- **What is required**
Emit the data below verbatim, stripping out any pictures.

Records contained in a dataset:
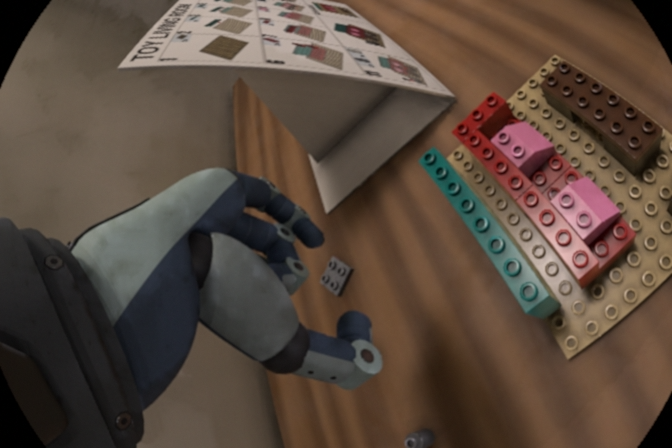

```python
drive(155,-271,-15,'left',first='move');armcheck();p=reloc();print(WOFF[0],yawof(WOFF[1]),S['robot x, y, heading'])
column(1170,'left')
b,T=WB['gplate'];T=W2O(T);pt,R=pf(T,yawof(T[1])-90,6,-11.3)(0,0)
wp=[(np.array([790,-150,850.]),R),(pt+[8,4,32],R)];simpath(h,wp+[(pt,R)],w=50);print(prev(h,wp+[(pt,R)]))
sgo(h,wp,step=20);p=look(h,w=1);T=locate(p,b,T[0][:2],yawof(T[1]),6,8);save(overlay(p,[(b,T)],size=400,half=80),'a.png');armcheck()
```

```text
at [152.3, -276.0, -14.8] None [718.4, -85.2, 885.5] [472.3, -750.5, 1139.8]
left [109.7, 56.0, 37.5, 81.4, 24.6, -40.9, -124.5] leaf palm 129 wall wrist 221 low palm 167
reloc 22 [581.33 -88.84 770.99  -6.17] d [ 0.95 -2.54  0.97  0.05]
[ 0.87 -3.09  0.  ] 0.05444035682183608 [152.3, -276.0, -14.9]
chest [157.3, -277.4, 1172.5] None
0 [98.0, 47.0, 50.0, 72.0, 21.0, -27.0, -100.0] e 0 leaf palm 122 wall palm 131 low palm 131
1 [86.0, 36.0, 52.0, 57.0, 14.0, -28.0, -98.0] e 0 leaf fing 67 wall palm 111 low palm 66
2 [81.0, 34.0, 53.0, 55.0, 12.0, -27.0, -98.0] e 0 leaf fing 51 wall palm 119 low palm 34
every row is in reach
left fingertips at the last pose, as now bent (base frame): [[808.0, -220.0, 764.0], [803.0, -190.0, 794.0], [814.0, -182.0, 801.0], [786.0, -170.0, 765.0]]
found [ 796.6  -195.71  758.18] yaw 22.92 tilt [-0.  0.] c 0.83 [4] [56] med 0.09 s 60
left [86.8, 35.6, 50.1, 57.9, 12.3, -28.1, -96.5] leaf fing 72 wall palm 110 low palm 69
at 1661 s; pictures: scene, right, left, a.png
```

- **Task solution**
```python
drive(155,-271,-15,'left',first='move');armcheck();p=reloc();print(WOFF[0],yawof(WOFF[1]),S['robot x, y, heading'])
column(1170,'left')
b,T=WB['gplate'];T=W2O(T);pt,R=pf(T,yawof(T[1])-90,6,-11.3)(0,0)
wp=[(np.array([790,-150,850.]),R),(pt+[8,4,32],R)];simpath(h,wp+[(pt,R)],w=50);print(prev(h,wp+[(pt,R)]))
sgo(h,wp,step=20);p=look(h,w=1);T=locate(p,b,T[0][:2],yawof(T[1]),6,8);save(overlay(p,[(b,T)],size=400,half=80),'a.png');armcheck()
```

```text
at [152.3, -276.0, -14.8] None [718.4, -85.2, 885.5] [472.3, -750.5, 1139.8]
left [109.7, 56.0, 37.5, 81.4, 24.6, -40.9, -124.5] leaf palm 129 wall wrist 221 low palm 167
reloc 22 [581.33 -88.84 770.99  -6.17] d [ 0.95 -2.54  0.97  0.05]
[ 0.87 -3.09  0.  ] 0.05444035682183608 [152.3, -276.0, -14.9]
chest [157.3, -277.4, 1172.5] None
0 [98.0, 47.0, 50.0, 72.0, 21.0, -27.0, -100.0] e 0 leaf palm 122 wall palm 131 low palm 131
1 [86.0, 36.0, 52.0, 57.0, 14.0, -28.0, -98.0] e 0 leaf fing 67 wall palm 111 low palm 66
2 [81.0, 34.0, 53.0, 55.0, 12.0, -27.0, -98.0] e 0 leaf fing 51 wall palm 119 low palm 34
every row is in reach
left fingertips at the last pose, as now bent (base frame): [[808.0, -220.0, 764.0], [803.0, -190.0, 794.0], [814.0, -182.0, 801.0], [786.0, -170.0, 765.0]]
found [ 796.6  -195.71  758.18] yaw 22.92 tilt [-0.  0.] c 0.83 [4] [56] med 0.09 s 60
left [86.8, 35.6, 50.1, 57.9, 12.3, -28.1, -96.5] leaf fing 72 wall palm 110 low palm 69
at 1661 s; pictures: scene, right, left, a.png
```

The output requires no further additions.